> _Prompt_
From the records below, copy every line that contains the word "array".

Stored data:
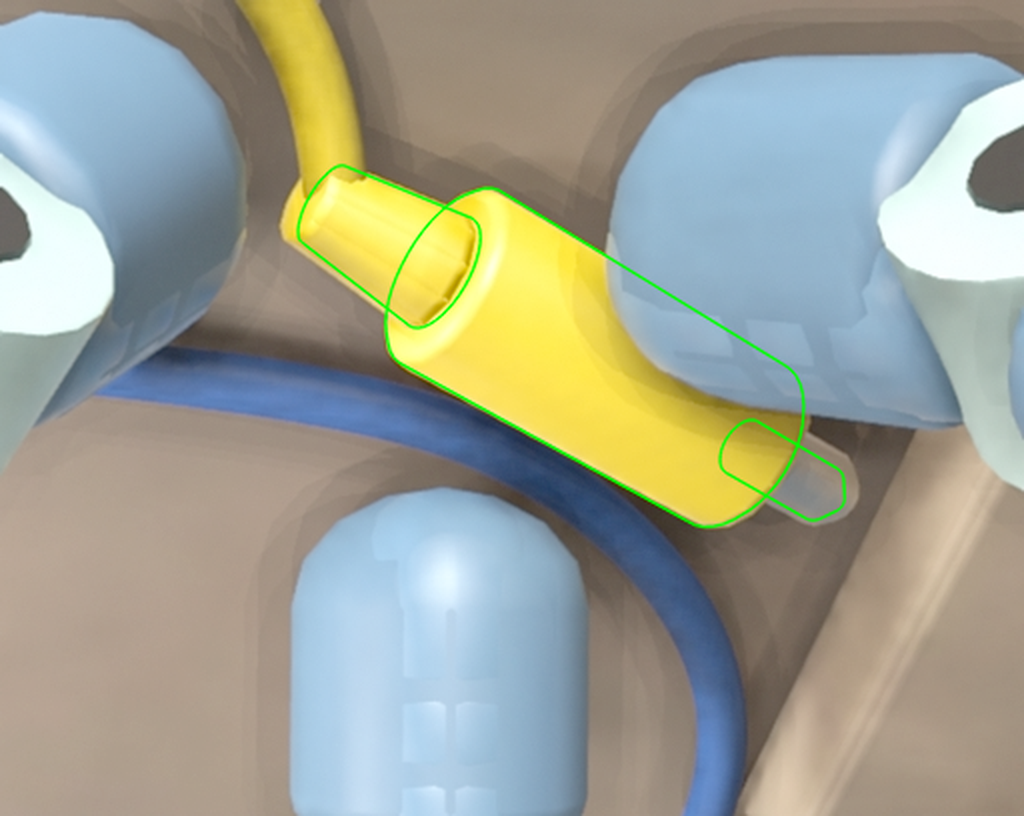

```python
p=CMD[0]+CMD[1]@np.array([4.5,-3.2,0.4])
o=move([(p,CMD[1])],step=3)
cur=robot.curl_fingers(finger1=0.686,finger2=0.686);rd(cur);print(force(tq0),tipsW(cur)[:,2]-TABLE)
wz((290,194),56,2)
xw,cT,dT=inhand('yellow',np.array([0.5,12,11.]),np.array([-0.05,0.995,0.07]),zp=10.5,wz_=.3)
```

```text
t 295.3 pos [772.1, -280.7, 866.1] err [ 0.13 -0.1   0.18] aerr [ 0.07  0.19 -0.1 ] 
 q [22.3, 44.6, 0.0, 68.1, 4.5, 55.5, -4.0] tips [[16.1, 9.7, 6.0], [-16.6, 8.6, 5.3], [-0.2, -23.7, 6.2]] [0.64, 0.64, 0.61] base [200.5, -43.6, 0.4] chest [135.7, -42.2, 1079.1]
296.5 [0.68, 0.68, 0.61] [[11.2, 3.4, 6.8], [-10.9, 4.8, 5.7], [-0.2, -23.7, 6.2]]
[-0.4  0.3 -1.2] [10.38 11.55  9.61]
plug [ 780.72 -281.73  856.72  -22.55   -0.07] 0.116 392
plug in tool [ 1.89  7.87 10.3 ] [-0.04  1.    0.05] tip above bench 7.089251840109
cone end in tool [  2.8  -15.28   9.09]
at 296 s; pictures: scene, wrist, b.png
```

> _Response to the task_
p=CMD[0]+CMD[1]@np.array([4.5,-3.2,0.4])
xw,cT,dT=inhand('yellow',np.array([0.5,12,11.]),np.array([-0.05,0.995,0.07]),zp=10.5,wz_=.3)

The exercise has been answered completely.